Mit Blick auf das Betriebsergebnis vor Steuern erklärte Bauer zunächst, dass die Personalkosten im vergangenen Jahr bei durchschnittlich 10,1 Prozent lagen und somit leicht gesunken sind. Der Personalkostenanteil am Rohgewinn lag bei rund 45 Prozent. Das steuerliche Betriebsergebnis der Durchschnittsapotheke sei von rund 148.000 (2019) auf 168.000 (6,1 Prozent vom Netto-Umsatz) gestiegen. Seit 2011 ist das Betriebsergebnis der Apotheken somit kontinuierlich gestiegen – damals lag es noch bei rund 105.000 Euro.
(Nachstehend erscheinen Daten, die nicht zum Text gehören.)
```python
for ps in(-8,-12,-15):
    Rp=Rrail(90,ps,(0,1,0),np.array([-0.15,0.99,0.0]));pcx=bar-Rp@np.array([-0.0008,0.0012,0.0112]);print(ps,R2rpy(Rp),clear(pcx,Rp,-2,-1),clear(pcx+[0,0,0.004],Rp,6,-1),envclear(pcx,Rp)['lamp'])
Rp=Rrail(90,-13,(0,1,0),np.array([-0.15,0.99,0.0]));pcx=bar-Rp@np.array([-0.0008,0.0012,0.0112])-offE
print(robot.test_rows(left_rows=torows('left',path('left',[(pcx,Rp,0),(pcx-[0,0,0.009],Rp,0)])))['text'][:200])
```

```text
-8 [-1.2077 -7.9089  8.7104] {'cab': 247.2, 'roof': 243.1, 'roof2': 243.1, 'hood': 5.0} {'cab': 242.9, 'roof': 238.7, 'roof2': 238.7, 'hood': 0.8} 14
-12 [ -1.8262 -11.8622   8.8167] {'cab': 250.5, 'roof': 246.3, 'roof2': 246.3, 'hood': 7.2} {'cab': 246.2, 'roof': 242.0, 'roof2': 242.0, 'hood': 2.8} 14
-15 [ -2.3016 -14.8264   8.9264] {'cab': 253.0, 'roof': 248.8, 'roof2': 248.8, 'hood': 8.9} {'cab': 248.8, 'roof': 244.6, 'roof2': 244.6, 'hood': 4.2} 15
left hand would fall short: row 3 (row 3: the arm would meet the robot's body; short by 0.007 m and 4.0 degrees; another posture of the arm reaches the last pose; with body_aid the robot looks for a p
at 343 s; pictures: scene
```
Der DAV-Wirtschaftsexperte erklärte die für die Apotheken positiven Entwicklungen in erster Linie mit der Coronavirus-Pandemie und erinnerte an die Erhöhung der Notdienstpauschale und die 2020 neu eingeführte Botendienstpauschale. Ohne diese beiden Maßnahmen wäre das Betriebsergebnis unverändert gewesen. Die Einrechnung der Masken-Abgabe in die Betriebsergebnisse sei äußerst kompliziert, weil die Vergütung genau über den Jahreswechsel erfolgte. Zur Erinnerung: Die erste Pauschale der Masken-Versorgung bekamen die Apotheken im Dezember 2020 ausgezahlt, im Frühjahr 2021 startete dann die Abrechnung der Masken-Pakete über die Rechenzentren. Mit Blick auf das Jahr 2021 erklärte Bauer, dass er ein Betriebsergebnis zwischen 2019 und 2020 erwarte. So würden die Gewinne durch die sinkende Apothekenzahl tendenziell weiter steigen. Auch die Coronavirus-Sondereffekte (Testen, Masken, Impfstoff-Versorgung) würden sich auswirken. Gleichzeitig sei aber mit einem weiter wachsenden Versandhandel und einer Rückkehr zur »politikgetriebenen Branchenlage« zu rechnen.